When planning procurement strategies in a multi-plant context, it often happens that by aggregating orders across plants order size can be increased sufficiently to qualify for volume discounts not available to each plant individually. When this is the case, and where there are more suppliers than absolutely necessary to supply the total order, a question arises as to the best way to allocate to the total order to the various suppliers. 

If volume discount schedules are provided by each of the suppliers being considered for a given order, then the problem of allocating demand to the various suppliers can be formulated and solved as a mixed-integer programming problem. Binary variables are introduced to flag the price breaks qualified for at each of the suppliers included in the model. Continuous variables are included to represent the amount purchased from each supplier, and the shipping plan from supplier to demand points. 

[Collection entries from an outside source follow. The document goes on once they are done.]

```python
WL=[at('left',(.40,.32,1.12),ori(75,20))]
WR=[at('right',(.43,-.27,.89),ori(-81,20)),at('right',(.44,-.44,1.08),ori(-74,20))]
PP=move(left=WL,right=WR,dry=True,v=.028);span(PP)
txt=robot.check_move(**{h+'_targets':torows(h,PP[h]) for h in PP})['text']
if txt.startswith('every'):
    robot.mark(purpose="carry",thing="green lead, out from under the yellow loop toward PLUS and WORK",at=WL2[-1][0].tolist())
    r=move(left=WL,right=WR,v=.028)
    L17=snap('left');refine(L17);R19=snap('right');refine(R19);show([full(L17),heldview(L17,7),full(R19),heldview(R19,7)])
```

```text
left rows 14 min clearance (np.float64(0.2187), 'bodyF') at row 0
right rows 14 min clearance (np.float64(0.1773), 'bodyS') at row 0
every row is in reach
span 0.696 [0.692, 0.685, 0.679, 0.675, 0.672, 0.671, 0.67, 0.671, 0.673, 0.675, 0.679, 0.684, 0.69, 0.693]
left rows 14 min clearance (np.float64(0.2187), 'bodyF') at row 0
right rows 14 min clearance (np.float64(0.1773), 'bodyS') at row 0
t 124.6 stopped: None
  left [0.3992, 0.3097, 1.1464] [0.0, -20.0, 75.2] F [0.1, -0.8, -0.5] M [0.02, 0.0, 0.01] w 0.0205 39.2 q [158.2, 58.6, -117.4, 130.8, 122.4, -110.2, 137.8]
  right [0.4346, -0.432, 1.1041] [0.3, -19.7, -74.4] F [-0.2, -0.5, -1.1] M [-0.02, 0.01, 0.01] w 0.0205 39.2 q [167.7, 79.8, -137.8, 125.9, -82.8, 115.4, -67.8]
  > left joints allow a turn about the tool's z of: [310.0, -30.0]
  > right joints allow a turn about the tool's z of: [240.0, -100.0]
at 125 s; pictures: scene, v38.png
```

An EXCEL application has been developed to illustrate this optimization model on a test database involving 5 plants and 10 suppliers. Each supplier has three price-breaks giving four different unit costs for the product, each applicable to a different range of volumes. The unit cost decreases as the volume increases. The user inputs a total demand for the 5 plants combined, upper and lower bounds on demand for the individual plants and upper and lower bounds on amount purchased from each supplier, and then a Solver is called to optimize the objective function subject to the stated constraints, including the discount opportunities for high volume orders. The objective function itself can be one of several kinds. It can include the two basic costs only, cost of items procured and cost of shipping. As an option, a cost for time to delivery can be added with a user supplied cost per item-week factor. As another option, an effective interest rate can be included with which to compute a cost of implied inventory holdings associated with the lead-times from the various suppliers. And finally, one can also include a cost of risk term in the objective, which estimates the cost of replacement goods in the event that one of the selected suppliers does not deliver on time. These are based on subjective probability of default factors for each supplier supplied by the user. In addition, trade-offs between time and cost can be analyzed by varying the cost per unit-week cost factor across a range of values. One obtains the minimum cost solution at one extreme, and the minimum time solution at the other extreme. The various intermediate solutions are mapped out parametrically as the cost per unit-week is gradually increased from small to large values. The various solutions obtained in this way are said to be time-cost Pareto Optimal.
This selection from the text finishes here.